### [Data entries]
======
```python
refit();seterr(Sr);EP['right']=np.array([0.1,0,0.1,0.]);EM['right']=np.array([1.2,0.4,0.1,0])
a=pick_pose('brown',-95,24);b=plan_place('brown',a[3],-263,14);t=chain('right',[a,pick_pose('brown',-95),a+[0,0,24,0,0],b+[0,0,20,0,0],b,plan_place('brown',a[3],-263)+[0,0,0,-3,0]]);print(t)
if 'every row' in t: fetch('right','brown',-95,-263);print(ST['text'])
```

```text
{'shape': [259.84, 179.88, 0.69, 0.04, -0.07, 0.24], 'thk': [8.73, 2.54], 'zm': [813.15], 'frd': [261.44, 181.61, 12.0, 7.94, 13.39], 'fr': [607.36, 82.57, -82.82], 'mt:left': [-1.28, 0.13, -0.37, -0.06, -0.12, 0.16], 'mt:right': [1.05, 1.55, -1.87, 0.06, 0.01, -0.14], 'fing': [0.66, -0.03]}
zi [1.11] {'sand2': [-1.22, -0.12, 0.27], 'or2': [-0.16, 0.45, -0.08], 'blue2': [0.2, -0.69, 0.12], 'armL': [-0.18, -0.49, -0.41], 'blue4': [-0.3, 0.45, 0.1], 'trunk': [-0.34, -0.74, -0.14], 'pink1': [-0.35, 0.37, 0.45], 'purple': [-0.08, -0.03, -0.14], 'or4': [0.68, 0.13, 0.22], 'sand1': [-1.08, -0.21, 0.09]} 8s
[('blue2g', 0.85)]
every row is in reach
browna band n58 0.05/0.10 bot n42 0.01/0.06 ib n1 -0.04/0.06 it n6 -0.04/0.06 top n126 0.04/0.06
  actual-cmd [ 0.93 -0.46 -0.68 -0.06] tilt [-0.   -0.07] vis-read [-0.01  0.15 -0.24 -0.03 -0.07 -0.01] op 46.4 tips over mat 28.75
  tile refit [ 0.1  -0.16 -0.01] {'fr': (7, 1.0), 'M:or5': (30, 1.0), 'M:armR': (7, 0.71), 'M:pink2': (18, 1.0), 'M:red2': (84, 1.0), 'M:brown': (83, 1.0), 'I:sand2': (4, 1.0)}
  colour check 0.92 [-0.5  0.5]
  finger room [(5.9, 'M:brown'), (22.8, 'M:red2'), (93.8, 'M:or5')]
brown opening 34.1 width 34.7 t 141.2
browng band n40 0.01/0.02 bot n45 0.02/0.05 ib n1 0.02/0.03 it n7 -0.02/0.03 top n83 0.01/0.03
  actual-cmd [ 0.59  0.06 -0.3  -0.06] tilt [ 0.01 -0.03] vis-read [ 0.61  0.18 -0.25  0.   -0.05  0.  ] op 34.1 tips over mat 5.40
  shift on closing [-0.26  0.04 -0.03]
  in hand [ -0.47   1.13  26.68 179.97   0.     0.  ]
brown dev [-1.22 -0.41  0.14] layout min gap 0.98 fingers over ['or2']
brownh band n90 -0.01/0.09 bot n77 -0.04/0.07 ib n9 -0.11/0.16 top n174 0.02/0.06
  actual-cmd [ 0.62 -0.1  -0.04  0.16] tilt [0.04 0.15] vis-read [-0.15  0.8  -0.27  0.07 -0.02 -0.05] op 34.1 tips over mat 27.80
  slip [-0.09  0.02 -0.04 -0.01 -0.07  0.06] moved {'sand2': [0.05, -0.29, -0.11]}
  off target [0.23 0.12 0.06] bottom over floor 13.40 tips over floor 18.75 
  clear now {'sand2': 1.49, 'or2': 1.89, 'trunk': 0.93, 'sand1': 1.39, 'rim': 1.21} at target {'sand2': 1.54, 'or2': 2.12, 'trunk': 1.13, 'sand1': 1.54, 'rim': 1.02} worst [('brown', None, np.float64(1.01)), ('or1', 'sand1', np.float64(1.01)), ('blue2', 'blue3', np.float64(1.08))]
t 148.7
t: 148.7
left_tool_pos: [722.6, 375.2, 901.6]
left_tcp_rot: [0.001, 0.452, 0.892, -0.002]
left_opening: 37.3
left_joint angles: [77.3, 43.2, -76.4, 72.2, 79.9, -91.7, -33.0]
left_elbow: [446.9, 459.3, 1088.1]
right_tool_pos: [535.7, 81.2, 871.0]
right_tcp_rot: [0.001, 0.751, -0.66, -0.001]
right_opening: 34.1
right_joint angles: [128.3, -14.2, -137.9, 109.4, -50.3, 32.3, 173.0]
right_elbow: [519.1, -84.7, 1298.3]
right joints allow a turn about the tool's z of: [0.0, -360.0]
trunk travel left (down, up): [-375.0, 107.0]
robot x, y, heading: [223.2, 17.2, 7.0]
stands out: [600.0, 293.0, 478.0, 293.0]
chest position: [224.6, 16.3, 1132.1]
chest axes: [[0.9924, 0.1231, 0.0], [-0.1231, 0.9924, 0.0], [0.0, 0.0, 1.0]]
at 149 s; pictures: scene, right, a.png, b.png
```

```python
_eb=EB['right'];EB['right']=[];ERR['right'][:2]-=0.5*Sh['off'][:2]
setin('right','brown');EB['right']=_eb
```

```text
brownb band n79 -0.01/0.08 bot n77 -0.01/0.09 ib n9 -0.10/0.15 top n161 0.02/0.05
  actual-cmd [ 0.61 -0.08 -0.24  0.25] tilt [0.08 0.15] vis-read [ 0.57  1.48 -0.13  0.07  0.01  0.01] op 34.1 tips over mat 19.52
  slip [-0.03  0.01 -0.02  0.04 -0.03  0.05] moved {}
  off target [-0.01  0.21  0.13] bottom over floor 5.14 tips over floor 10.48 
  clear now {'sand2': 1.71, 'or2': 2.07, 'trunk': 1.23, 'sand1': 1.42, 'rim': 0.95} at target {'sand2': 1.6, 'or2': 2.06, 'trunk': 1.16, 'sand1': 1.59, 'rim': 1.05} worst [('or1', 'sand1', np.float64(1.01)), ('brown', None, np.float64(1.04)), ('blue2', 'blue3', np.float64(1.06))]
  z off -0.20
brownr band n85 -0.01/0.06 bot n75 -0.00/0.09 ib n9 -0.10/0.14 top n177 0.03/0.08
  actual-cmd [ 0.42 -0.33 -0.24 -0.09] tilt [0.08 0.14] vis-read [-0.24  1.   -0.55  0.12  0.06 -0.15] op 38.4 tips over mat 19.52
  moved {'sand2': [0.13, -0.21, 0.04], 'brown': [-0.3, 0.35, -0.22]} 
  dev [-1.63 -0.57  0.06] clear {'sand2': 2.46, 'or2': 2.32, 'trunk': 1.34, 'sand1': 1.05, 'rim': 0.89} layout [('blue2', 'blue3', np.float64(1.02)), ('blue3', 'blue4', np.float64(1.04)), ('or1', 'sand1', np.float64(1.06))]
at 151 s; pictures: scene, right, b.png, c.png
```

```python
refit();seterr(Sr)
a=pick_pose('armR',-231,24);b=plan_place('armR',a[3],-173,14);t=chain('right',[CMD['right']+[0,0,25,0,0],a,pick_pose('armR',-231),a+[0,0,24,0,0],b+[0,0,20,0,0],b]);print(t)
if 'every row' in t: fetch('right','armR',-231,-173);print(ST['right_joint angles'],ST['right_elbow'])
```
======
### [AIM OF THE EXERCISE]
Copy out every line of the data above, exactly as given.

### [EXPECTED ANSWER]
```python
refit();seterr(Sr);EP['right']=np.array([0.1,0,0.1,0.]);EM['right']=np.array([1.2,0.4,0.1,0])
a=pick_pose('brown',-95,24);b=plan_place('brown',a[3],-263,14);t=chain('right',[a,pick_pose('brown',-95),a+[0,0,24,0,0],b+[0,0,20,0,0],b,plan_place('brown',a[3],-263)+[0,0,0,-3,0]]);print(t)
if 'every row' in t: fetch('right','brown',-95,-263);print(ST['text'])
```

```text
{'shape': [259.84, 179.88, 0.69, 0.04, -0.07, 0.24], 'thk': [8.73, 2.54], 'zm': [813.15], 'frd': [261.44, 181.61, 12.0, 7.94, 13.39], 'fr': [607.36, 82.57, -82.82], 'mt:left': [-1.28, 0.13, -0.37, -0.06, -0.12, 0.16], 'mt:right': [1.05, 1.55, -1.87, 0.06, 0.01, -0.14], 'fing': [0.66, -0.03]}
zi [1.11] {'sand2': [-1.22, -0.12, 0.27], 'or2': [-0.16, 0.45, -0.08], 'blue2': [0.2, -0.69, 0.12], 'armL': [-0.18, -0.49, -0.41], 'blue4': [-0.3, 0.45, 0.1], 'trunk': [-0.34, -0.74, -0.14], 'pink1': [-0.35, 0.37, 0.45], 'purple': [-0.08, -0.03, -0.14], 'or4': [0.68, 0.13, 0.22], 'sand1': [-1.08, -0.21, 0.09]} 8s
[('blue2g', 0.85)]
every row is in reach
browna band n58 0.05/0.10 bot n42 0.01/0.06 ib n1 -0.04/0.06 it n6 -0.04/0.06 top n126 0.04/0.06
  actual-cmd [ 0.93 -0.46 -0.68 -0.06] tilt [-0.   -0.07] vis-read [-0.01  0.15 -0.24 -0.03 -0.07 -0.01] op 46.4 tips over mat 28.75
  tile refit [ 0.1  -0.16 -0.01] {'fr': (7, 1.0), 'M:or5': (30, 1.0), 'M:armR': (7, 0.71), 'M:pink2': (18, 1.0), 'M:red2': (84, 1.0), 'M:brown': (83, 1.0), 'I:sand2': (4, 1.0)}
  colour check 0.92 [-0.5  0.5]
  finger room [(5.9, 'M:brown'), (22.8, 'M:red2'), (93.8, 'M:or5')]
brown opening 34.1 width 34.7 t 141.2
browng band n40 0.01/0.02 bot n45 0.02/0.05 ib n1 0.02/0.03 it n7 -0.02/0.03 top n83 0.01/0.03
  actual-cmd [ 0.59  0.06 -0.3  -0.06] tilt [ 0.01 -0.03] vis-read [ 0.61  0.18 -0.25  0.   -0.05  0.  ] op 34.1 tips over mat 5.40
  shift on closing [-0.26  0.04 -0.03]
  in hand [ -0.47   1.13  26.68 179.97   0.     0.  ]
brown dev [-1.22 -0.41  0.14] layout min gap 0.98 fingers over ['or2']
brownh band n90 -0.01/0.09 bot n77 -0.04/0.07 ib n9 -0.11/0.16 top n174 0.02/0.06
  actual-cmd [ 0.62 -0.1  -0.04  0.16] tilt [0.04 0.15] vis-read [-0.15  0.8  -0.27  0.07 -0.02 -0.05] op 34.1 tips over mat 27.80
  slip [-0.09  0.02 -0.04 -0.01 -0.07  0.06] moved {'sand2': [0.05, -0.29, -0.11]}
  off target [0.23 0.12 0.06] bottom over floor 13.40 tips over floor 18.75 
  clear now {'sand2': 1.49, 'or2': 1.89, 'trunk': 0.93, 'sand1': 1.39, 'rim': 1.21} at target {'sand2': 1.54, 'or2': 2.12, 'trunk': 1.13, 'sand1': 1.54, 'rim': 1.02} worst [('brown', None, np.float64(1.01)), ('or1', 'sand1', np.float64(1.01)), ('blue2', 'blue3', np.float64(1.08))]
t 148.7
t: 148.7
left_tool_pos: [722.6, 375.2, 901.6]
left_tcp_rot: [0.001, 0.452, 0.892, -0.002]
left_opening: 37.3
left_joint angles: [77.3, 43.2, -76.4, 72.2, 79.9, -91.7, -33.0]
left_elbow: [446.9, 459.3, 1088.1]
right_tool_pos: [535.7, 81.2, 871.0]
right_tcp_rot: [0.001, 0.751, -0.66, -0.001]
right_opening: 34.1
right_joint angles: [128.3, -14.2, -137.9, 109.4, -50.3, 32.3, 173.0]
right_elbow: [519.1, -84.7, 1298.3]
right joints allow a turn about the tool's z of: [0.0, -360.0]
trunk travel left (down, up): [-375.0, 107.0]
robot x, y, heading: [223.2, 17.2, 7.0]
stands out: [600.0, 293.0, 478.0, 293.0]
chest position: [224.6, 16.3, 1132.1]
chest axes: [[0.9924, 0.1231, 0.0], [-0.1231, 0.9924, 0.0], [0.0, 0.0, 1.0]]
at 149 s; pictures: scene, right, a.png, b.png
```

```python
_eb=EB['right'];EB['right']=[];ERR['right'][:2]-=0.5*Sh['off'][:2]
setin('right','brown');EB['right']=_eb
```

```text
brownb band n79 -0.01/0.08 bot n77 -0.01/0.09 ib n9 -0.10/0.15 top n161 0.02/0.05
  actual-cmd [ 0.61 -0.08 -0.24  0.25] tilt [0.08 0.15] vis-read [ 0.57  1.48 -0.13  0.07  0.01  0.01] op 34.1 tips over mat 19.52
  slip [-0.03  0.01 -0.02  0.04 -0.03  0.05] moved {}
  off target [-0.01  0.21  0.13] bottom over floor 5.14 tips over floor 10.48 
  clear now {'sand2': 1.71, 'or2': 2.07, 'trunk': 1.23, 'sand1': 1.42, 'rim': 0.95} at target {'sand2': 1.6, 'or2': 2.06, 'trunk': 1.16, 'sand1': 1.59, 'rim': 1.05} worst [('or1', 'sand1', np.float64(1.01)), ('brown', None, np.float64(1.04)), ('blue2', 'blue3', np.float64(1.06))]
  z off -0.20
brownr band n85 -0.01/0.06 bot n75 -0.00/0.09 ib n9 -0.10/0.14 top n177 0.03/0.08
  actual-cmd [ 0.42 -0.33 -0.24 -0.09] tilt [0.08 0.14] vis-read [-0.24  1.   -0.55  0.12  0.06 -0.15] op 38.4 tips over mat 19.52
  moved {'sand2': [0.13, -0.21, 0.04], 'brown': [-0.3, 0.35, -0.22]} 
  dev [-1.63 -0.57  0.06] clear {'sand2': 2.46, 'or2': 2.32, 'trunk': 1.34, 'sand1': 1.05, 'rim': 0.89} layout [('blue2', 'blue3', np.float64(1.02)), ('blue3', 'blue4', np.float64(1.04)), ('or1', 'sand1', np.float64(1.06))]
at 151 s; pictures: scene, right, b.png, c.png
```

```python
refit();seterr(Sr)
a=pick_pose('armR',-231,24);b=plan_place('armR',a[3],-173,14);t=chain('right',[CMD['right']+[0,0,25,0,0],a,pick_pose('armR',-231),a+[0,0,24,0,0],b+[0,0,20,0,0],b]);print(t)
if 'every row' in t: fetch('right','armR',-231,-173);print(ST['right_joint angles'],ST['right_elbow'])
```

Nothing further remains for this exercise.